EC mulls one-year delay to MiFID II

Published 13:15 on November 10, 2015  /  Last updated at 13:32 on November 10, 2015  / Ben Garside /  EMEA, EU ETS

The European Commission is considering delaying the MiFID II package by one year to 2018 after EU finance authority ESMA said elements of the financial markets overhaul may not be ready in time.

The European Commission is considering delaying the MiFID II package by one year to 2018 after EU finance authority ESMA said elements of the financial markets overhaul may not be ready in time.

A delay is needed “if we want to have a smooth” implementation, Martin Merlin, the Commission’s director for financial markets told the EU parliament’s economic affairs committee on Tuesday.

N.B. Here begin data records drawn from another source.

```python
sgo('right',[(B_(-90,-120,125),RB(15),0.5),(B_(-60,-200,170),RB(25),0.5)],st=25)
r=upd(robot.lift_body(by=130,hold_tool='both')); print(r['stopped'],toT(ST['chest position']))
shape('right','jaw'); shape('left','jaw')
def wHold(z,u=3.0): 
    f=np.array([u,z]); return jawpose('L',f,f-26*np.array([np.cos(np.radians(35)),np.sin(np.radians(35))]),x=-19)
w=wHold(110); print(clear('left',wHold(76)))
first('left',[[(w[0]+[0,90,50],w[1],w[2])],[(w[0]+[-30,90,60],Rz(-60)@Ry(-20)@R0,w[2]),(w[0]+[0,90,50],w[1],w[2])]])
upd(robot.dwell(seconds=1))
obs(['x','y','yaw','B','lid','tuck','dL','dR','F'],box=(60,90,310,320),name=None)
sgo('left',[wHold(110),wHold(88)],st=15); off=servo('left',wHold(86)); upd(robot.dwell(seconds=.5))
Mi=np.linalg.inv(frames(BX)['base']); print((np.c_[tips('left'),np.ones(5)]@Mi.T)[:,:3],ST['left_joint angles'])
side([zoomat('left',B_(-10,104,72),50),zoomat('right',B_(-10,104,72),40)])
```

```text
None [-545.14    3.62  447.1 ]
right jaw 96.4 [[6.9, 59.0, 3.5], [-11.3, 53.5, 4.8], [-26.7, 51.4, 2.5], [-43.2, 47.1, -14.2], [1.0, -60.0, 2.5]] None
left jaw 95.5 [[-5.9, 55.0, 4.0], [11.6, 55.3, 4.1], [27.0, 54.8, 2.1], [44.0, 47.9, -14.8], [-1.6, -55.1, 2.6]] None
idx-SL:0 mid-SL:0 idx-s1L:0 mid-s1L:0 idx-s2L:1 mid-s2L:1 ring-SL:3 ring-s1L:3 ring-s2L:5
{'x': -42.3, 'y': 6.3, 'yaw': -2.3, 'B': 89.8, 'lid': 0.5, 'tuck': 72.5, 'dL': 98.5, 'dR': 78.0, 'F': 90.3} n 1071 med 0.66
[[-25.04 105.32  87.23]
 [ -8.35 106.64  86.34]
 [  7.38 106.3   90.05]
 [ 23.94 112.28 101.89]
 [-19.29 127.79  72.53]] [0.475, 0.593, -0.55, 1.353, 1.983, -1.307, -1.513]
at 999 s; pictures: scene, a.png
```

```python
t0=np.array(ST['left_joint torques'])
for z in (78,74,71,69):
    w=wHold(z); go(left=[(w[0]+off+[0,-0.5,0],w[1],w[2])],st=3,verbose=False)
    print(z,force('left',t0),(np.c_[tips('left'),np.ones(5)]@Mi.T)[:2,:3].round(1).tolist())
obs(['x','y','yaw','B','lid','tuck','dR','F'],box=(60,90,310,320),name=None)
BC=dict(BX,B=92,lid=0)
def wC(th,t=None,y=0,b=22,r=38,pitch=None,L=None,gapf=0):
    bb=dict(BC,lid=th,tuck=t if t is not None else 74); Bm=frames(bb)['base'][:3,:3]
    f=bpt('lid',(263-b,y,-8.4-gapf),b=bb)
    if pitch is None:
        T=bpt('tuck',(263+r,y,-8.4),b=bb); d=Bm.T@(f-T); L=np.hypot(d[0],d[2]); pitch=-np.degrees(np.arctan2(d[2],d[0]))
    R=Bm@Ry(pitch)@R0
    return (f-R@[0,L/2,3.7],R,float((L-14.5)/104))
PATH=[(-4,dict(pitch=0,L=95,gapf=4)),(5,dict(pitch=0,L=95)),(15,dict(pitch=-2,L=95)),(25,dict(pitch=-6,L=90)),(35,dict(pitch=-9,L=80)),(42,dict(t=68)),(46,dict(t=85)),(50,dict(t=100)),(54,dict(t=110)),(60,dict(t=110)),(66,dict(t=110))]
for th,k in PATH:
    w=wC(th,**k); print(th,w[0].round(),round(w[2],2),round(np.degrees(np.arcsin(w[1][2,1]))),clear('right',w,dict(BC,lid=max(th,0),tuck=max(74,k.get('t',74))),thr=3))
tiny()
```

ESMA chair Steven Maijoor told the committee that the Jan. 2017 start date would be too tight for companies to build the required IT infrastructure to comply given that technical rules would not themselves be finalised until the middle of next year.

EU finance authority ESMA last month released its final version of MiFID II rules to further regulate commodity trade including carbon in an effort to guard against market abuse.

The European Commission has three months to scrutinise the proposal and the EU Parliament are given an additional month to pass judgement.

Aspects of MiFID II will affect all companies dealing in commodities markets, regardless of whether they require a license, and financial institutions and trading platforms in particular face taking considerable steps to comply.

Some policy watchers had already pointed out that deadlines seemed impossible to effectively meet.

EU trading data required by companies to decide whether to obtain a MiFID licence would be available too late to meet a July 3, 2016 application deadline, according to Benoit Gourisse of the International Swaps and Derivatives Association.

“No one has complete EU trading data, and they are unlikely to get it until the third quarter of 2016, giving very little time to decide if they need (a license)” he told the Energy Trading Operations and Technology (ETOT) Summit in London last week.